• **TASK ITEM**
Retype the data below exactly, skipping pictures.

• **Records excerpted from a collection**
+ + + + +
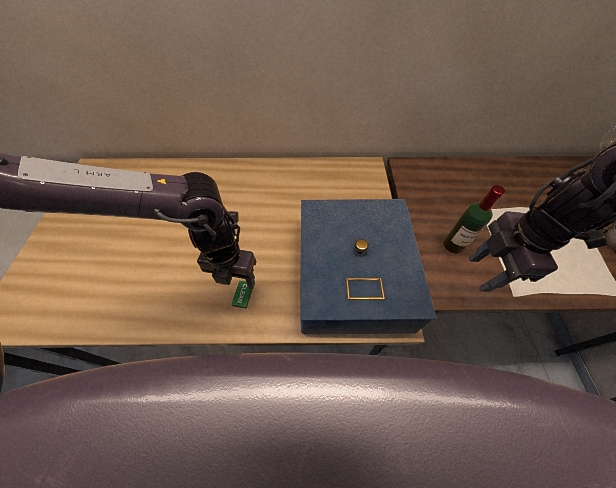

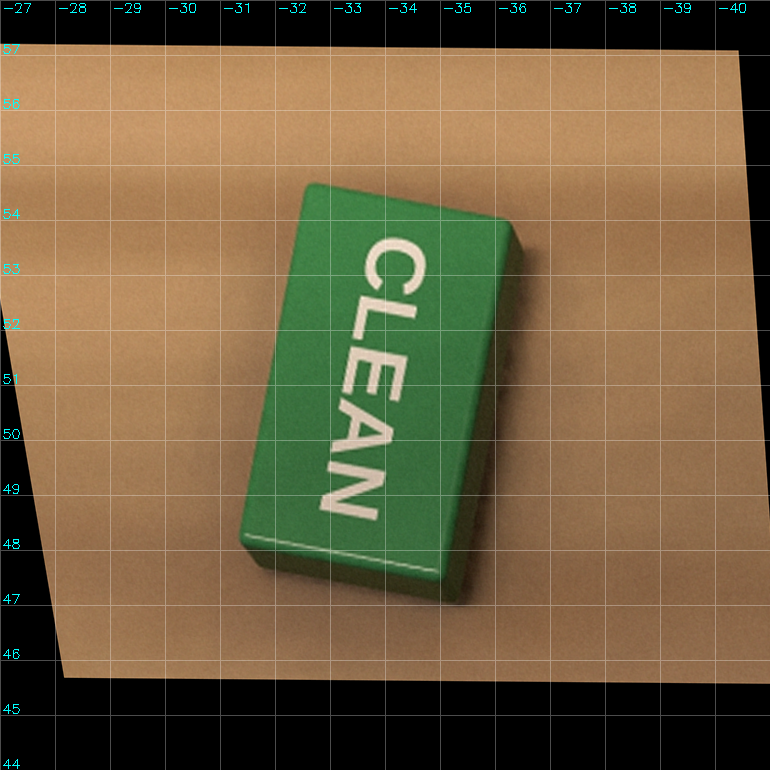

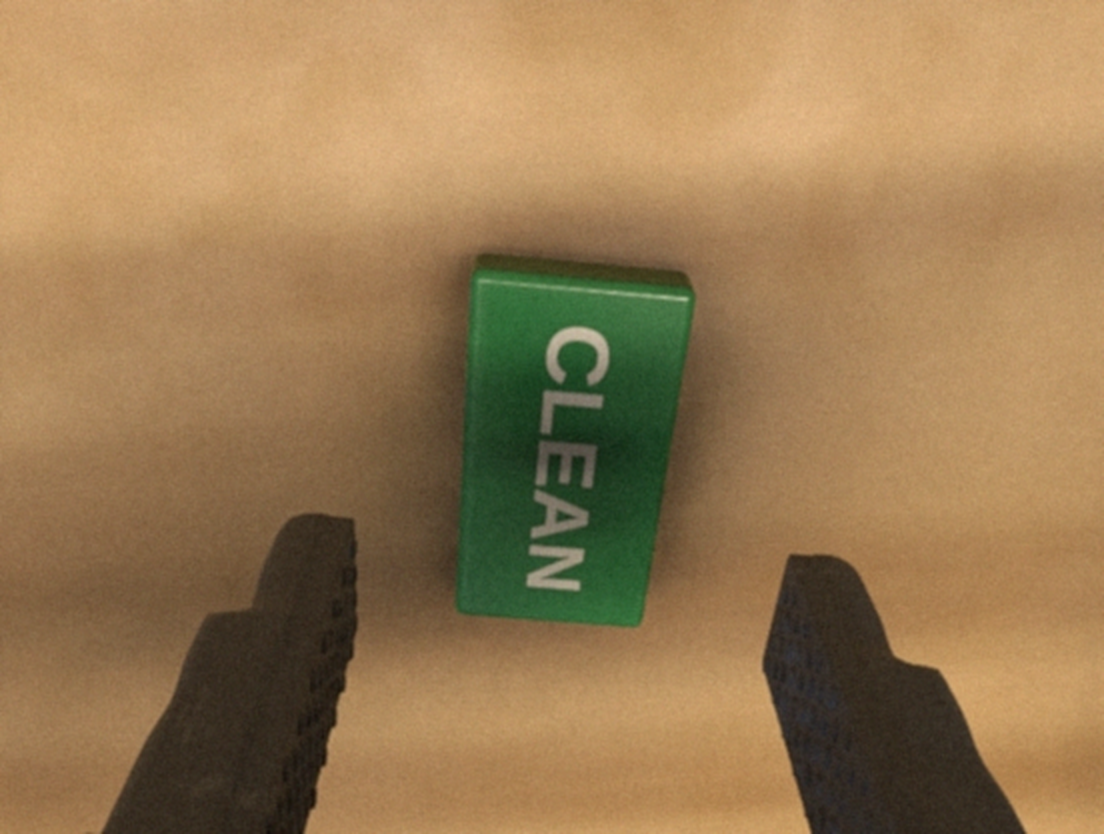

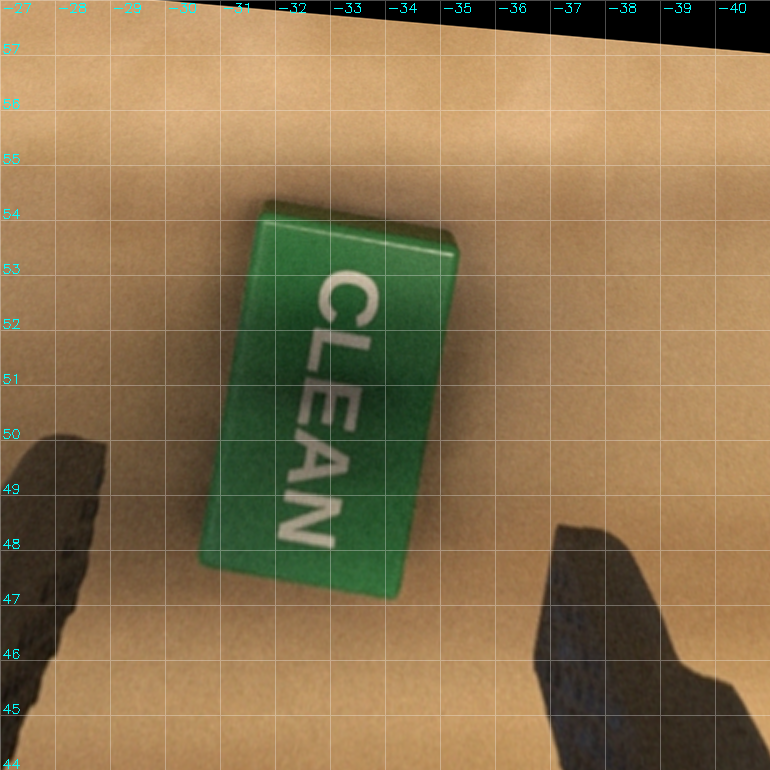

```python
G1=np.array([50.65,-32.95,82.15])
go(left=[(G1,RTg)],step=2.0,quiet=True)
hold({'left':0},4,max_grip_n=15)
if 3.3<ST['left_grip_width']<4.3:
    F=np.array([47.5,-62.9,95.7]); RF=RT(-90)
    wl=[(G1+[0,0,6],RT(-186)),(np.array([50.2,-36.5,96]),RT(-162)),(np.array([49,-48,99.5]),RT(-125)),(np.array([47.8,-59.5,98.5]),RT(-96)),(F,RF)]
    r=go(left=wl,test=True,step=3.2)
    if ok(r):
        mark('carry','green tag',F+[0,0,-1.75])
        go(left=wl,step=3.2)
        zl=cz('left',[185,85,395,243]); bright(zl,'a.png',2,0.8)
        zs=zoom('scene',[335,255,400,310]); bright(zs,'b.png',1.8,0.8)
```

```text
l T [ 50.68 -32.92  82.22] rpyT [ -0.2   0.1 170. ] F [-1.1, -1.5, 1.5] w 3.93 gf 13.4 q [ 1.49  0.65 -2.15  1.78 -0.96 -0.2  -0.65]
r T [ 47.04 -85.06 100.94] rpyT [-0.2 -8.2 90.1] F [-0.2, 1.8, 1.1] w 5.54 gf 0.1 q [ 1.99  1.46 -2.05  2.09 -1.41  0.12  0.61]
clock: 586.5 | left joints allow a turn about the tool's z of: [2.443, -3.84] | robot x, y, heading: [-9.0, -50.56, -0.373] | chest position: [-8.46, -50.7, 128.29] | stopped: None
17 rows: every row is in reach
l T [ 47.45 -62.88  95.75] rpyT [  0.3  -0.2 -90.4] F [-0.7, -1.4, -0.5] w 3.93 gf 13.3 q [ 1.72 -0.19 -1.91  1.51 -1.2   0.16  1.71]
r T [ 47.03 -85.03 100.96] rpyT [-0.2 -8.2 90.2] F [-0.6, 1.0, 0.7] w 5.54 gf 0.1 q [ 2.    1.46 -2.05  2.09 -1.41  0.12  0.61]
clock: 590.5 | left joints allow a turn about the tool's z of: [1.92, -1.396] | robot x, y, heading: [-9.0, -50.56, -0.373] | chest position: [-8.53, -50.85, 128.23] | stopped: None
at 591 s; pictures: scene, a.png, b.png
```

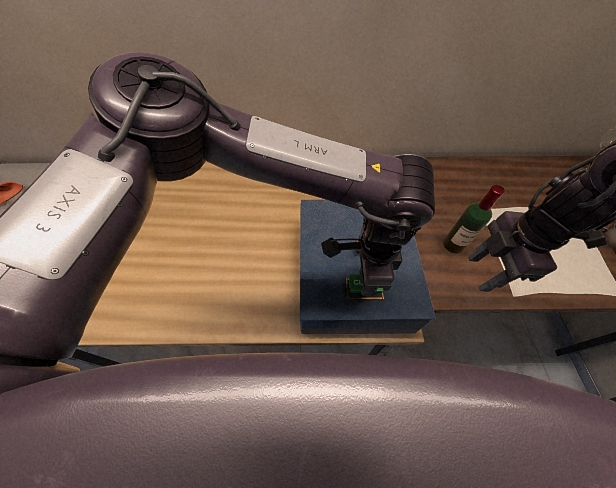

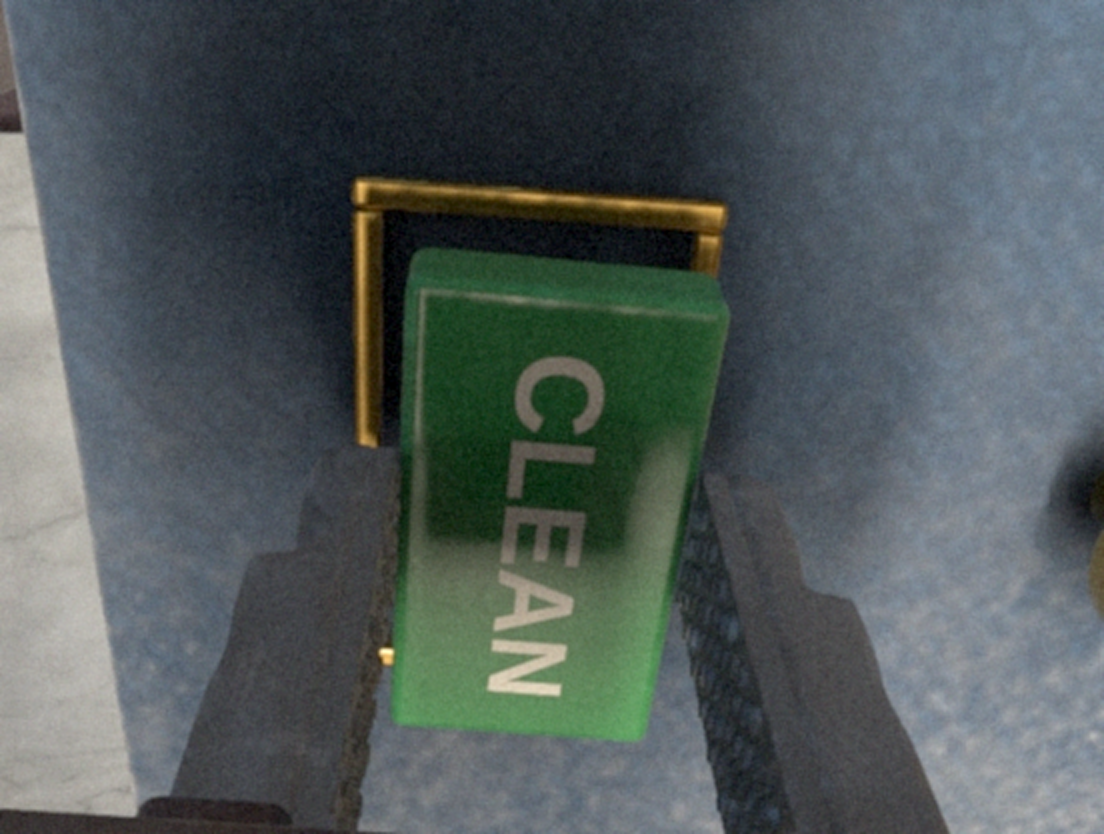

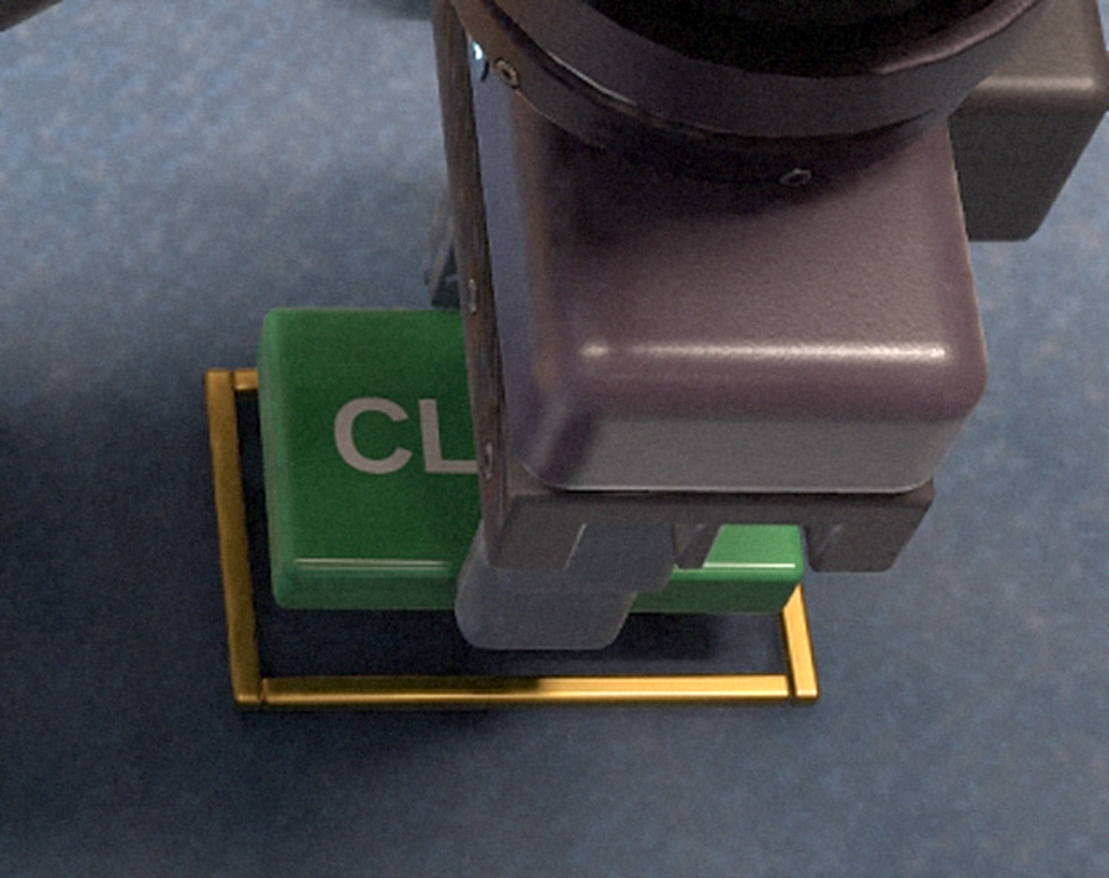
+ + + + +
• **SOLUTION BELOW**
```python
G1=np.array([50.65,-32.95,82.15])
go(left=[(G1,RTg)],step=2.0,quiet=True)
hold({'left':0},4,max_grip_n=15)
if 3.3<ST['left_grip_width']<4.3:
    F=np.array([47.5,-62.9,95.7]); RF=RT(-90)
    wl=[(G1+[0,0,6],RT(-186)),(np.array([50.2,-36.5,96]),RT(-162)),(np.array([49,-48,99.5]),RT(-125)),(np.array([47.8,-59.5,98.5]),RT(-96)),(F,RF)]
    r=go(left=wl,test=True,step=3.2)
    if ok(r):
        mark('carry','green tag',F+[0,0,-1.75])
        go(left=wl,step=3.2)
        zl=cz('left',[185,85,395,243]); bright(zl,'a.png',2,0.8)
        zs=zoom('scene',[335,255,400,310]); bright(zs,'b.png',1.8,0.8)
```

```text
l T [ 50.68 -32.92  82.22] rpyT [ -0.2   0.1 170. ] F [-1.1, -1.5, 1.5] w 3.93 gf 13.4 q [ 1.49  0.65 -2.15  1.78 -0.96 -0.2  -0.65]
r T [ 47.04 -85.06 100.94] rpyT [-0.2 -8.2 90.1] F [-0.2, 1.8, 1.1] w 5.54 gf 0.1 q [ 1.99  1.46 -2.05  2.09 -1.41  0.12  0.61]
clock: 586.5 | left joints allow a turn about the tool's z of: [2.443, -3.84] | robot x, y, heading: [-9.0, -50.56, -0.373] | chest position: [-8.46, -50.7, 128.29] | stopped: None
17 rows: every row is in reach
l T [ 47.45 -62.88  95.75] rpyT [  0.3  -0.2 -90.4] F [-0.7, -1.4, -0.5] w 3.93 gf 13.3 q [ 1.72 -0.19 -1.91  1.51 -1.2   0.16  1.71]
r T [ 47.03 -85.03 100.96] rpyT [-0.2 -8.2 90.2] F [-0.6, 1.0, 0.7] w 5.54 gf 0.1 q [ 2.    1.46 -2.05  2.09 -1.41  0.12  0.61]
clock: 590.5 | left joints allow a turn about the tool's z of: [1.92, -1.396] | robot x, y, heading: [-9.0, -50.56, -0.373] | chest position: [-8.53, -50.85, 128.23] | stopped: None
at 591 s; pictures: scene, a.png, b.png
```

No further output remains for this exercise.